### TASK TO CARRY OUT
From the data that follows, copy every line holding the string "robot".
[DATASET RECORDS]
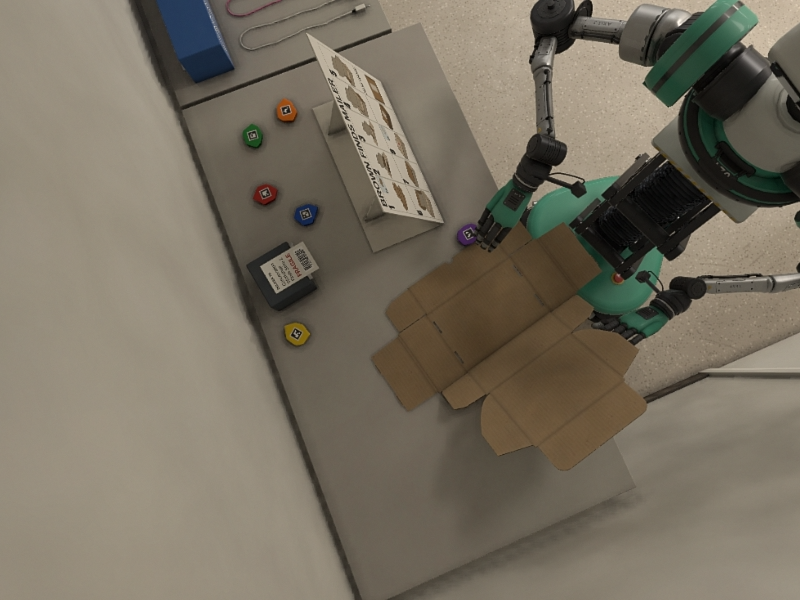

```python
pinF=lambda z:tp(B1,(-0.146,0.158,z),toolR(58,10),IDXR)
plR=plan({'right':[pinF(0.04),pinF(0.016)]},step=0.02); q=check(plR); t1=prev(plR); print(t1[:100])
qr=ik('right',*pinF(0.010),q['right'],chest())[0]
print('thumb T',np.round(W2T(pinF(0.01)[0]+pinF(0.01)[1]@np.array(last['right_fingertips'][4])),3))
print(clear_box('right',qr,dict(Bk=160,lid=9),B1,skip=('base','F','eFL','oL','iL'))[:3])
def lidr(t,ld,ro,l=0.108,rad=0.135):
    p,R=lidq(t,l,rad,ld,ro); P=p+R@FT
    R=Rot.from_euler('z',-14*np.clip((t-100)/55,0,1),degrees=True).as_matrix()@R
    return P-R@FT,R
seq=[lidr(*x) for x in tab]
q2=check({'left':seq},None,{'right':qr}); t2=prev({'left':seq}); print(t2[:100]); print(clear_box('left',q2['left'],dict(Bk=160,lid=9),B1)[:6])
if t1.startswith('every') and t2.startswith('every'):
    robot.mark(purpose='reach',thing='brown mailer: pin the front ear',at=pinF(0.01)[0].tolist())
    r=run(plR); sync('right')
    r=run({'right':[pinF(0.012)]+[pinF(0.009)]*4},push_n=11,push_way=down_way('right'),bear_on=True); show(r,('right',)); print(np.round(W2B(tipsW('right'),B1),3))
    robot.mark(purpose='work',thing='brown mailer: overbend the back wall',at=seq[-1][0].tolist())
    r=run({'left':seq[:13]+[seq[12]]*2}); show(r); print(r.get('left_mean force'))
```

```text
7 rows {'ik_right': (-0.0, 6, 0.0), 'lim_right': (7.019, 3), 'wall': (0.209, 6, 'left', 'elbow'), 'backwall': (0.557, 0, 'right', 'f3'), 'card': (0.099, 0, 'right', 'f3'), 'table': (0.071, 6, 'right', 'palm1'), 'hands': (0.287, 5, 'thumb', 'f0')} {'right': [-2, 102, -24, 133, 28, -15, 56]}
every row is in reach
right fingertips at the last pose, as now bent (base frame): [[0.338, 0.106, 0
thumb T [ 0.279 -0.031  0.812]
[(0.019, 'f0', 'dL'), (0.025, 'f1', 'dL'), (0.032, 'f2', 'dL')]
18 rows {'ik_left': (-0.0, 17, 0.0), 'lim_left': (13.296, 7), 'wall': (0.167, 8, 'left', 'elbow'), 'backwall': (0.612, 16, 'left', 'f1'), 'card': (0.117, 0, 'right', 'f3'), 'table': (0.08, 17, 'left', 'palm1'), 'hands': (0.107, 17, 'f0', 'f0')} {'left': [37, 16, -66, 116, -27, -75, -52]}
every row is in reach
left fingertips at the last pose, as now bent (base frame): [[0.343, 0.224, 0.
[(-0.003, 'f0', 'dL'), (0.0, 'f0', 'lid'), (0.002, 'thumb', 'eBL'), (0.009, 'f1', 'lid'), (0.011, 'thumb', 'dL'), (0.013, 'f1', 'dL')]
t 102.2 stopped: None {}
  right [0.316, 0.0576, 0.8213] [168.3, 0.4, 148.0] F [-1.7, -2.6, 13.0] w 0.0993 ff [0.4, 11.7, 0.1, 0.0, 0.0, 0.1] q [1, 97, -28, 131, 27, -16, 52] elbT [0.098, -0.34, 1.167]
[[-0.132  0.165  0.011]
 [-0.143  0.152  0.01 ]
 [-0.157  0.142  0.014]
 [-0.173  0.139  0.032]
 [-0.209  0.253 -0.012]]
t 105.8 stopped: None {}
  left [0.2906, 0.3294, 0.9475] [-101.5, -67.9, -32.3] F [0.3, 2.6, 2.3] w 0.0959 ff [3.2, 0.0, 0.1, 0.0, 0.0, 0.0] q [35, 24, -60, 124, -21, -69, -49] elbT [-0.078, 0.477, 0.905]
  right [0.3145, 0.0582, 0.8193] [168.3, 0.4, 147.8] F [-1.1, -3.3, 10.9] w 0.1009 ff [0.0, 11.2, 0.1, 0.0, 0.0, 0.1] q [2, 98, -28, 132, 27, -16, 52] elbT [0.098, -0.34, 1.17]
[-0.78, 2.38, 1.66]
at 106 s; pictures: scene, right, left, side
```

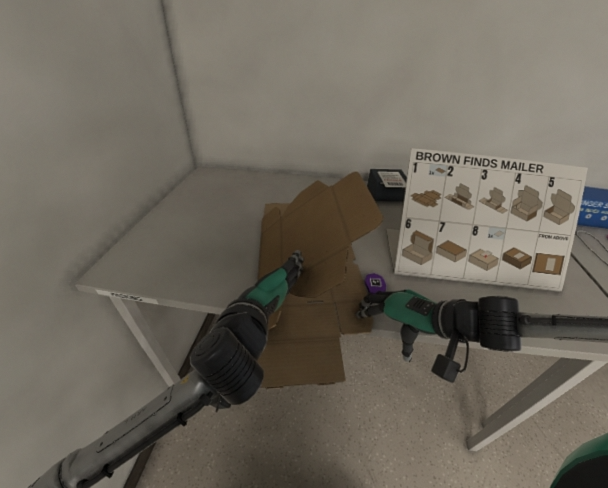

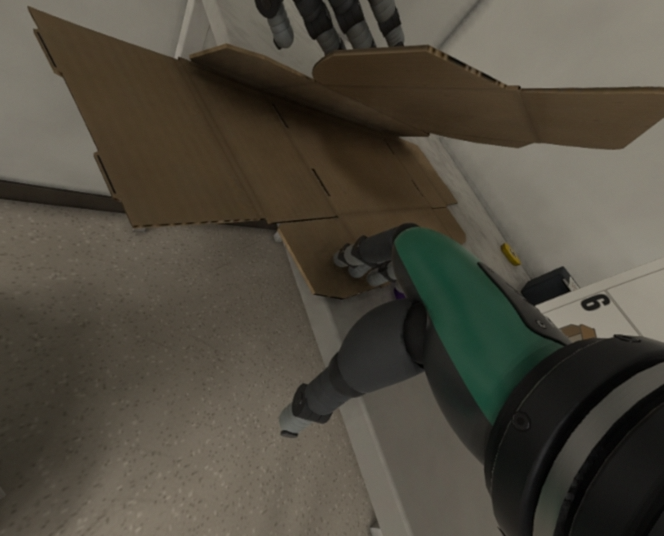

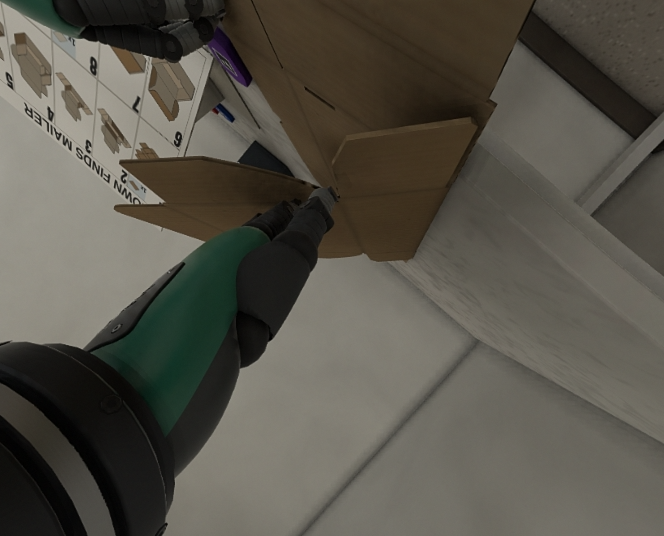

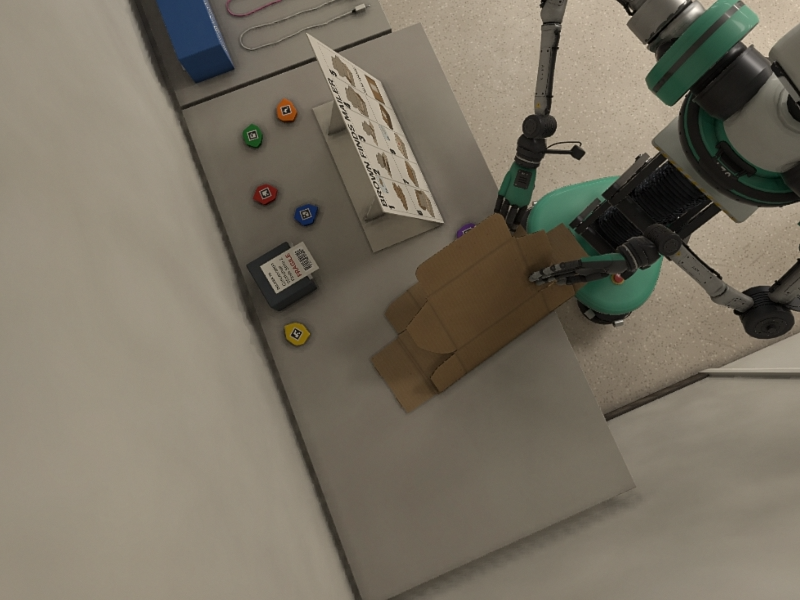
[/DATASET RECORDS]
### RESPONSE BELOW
    robot.mark(purpose='reach',thing='brown mailer: pin the front ear',at=pinF(0.01)[0].tolist())
    robot.mark(purpose='work',thing='brown mailer: overbend the back wall',at=seq[-1][0].tolist())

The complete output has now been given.